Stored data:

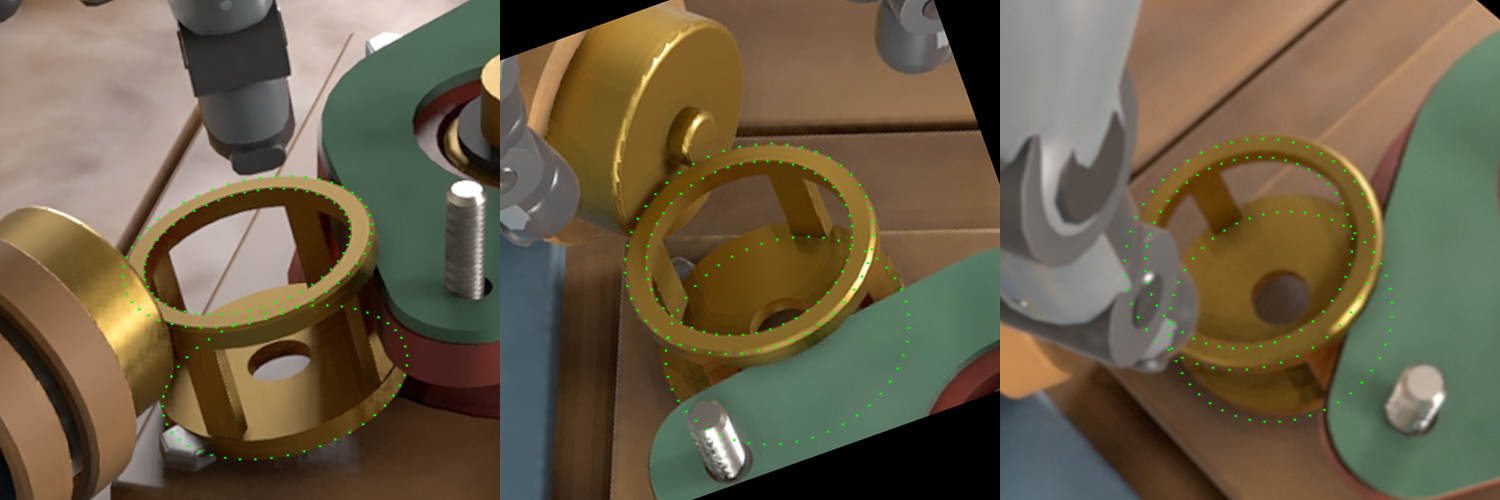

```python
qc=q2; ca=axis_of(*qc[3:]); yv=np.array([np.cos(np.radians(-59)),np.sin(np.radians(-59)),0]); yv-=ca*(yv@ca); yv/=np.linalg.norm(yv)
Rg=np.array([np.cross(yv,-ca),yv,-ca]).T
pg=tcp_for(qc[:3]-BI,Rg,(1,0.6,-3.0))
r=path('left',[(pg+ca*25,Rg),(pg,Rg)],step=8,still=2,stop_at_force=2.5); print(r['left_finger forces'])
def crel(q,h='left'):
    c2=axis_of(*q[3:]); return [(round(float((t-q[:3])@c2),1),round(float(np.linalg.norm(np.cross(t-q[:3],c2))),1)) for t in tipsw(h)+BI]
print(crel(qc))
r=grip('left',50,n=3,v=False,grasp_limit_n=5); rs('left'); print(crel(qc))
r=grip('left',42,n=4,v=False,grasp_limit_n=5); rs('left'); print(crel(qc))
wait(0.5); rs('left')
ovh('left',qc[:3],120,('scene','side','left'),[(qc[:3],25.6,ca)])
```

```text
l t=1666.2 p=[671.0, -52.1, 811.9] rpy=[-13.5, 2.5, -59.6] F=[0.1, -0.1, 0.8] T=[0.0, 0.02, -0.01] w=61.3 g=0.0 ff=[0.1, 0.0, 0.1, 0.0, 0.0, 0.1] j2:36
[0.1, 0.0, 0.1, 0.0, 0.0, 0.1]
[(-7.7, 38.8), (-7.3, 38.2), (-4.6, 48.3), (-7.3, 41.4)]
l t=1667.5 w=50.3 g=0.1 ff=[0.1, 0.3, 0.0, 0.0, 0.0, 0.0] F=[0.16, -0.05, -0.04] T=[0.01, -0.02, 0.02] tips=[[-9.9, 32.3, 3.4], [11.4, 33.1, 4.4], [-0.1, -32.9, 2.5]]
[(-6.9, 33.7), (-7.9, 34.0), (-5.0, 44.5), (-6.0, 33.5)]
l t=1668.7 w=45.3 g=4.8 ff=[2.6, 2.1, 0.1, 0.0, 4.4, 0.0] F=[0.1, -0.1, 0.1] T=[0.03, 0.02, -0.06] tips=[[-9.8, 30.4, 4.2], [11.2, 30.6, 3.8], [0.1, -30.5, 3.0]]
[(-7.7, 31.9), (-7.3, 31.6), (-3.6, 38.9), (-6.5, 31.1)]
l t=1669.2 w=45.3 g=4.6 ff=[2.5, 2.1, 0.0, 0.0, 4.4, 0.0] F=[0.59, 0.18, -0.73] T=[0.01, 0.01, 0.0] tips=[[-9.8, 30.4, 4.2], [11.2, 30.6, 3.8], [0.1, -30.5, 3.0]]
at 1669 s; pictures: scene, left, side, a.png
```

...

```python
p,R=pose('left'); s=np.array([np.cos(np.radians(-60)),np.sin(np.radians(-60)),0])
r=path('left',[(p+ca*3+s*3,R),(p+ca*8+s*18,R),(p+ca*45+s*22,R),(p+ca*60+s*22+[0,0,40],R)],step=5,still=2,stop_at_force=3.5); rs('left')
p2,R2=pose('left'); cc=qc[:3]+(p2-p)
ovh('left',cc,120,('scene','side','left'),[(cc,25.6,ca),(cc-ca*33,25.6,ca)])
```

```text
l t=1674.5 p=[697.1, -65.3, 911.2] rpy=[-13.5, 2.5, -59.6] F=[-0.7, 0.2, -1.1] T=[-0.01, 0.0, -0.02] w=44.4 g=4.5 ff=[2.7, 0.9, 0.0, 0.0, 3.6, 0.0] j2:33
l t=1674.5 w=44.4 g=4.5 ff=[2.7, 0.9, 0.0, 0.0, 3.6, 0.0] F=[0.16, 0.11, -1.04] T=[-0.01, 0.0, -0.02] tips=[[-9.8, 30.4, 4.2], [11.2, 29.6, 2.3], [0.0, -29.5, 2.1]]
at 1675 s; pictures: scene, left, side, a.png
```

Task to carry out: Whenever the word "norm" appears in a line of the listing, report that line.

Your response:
qc=q2; ca=axis_of(*qc[3:]); yv=np.array([np.cos(np.radians(-59)),np.sin(np.radians(-59)),0]); yv-=ca*(yv@ca); yv/=np.linalg.norm(yv)
    c2=axis_of(*q[3:]); return [(round(float((t-q[:3])@c2),1),round(float(np.linalg.norm(np.cross(t-q[:3],c2))),1)) for t in tipsw(h)+BI]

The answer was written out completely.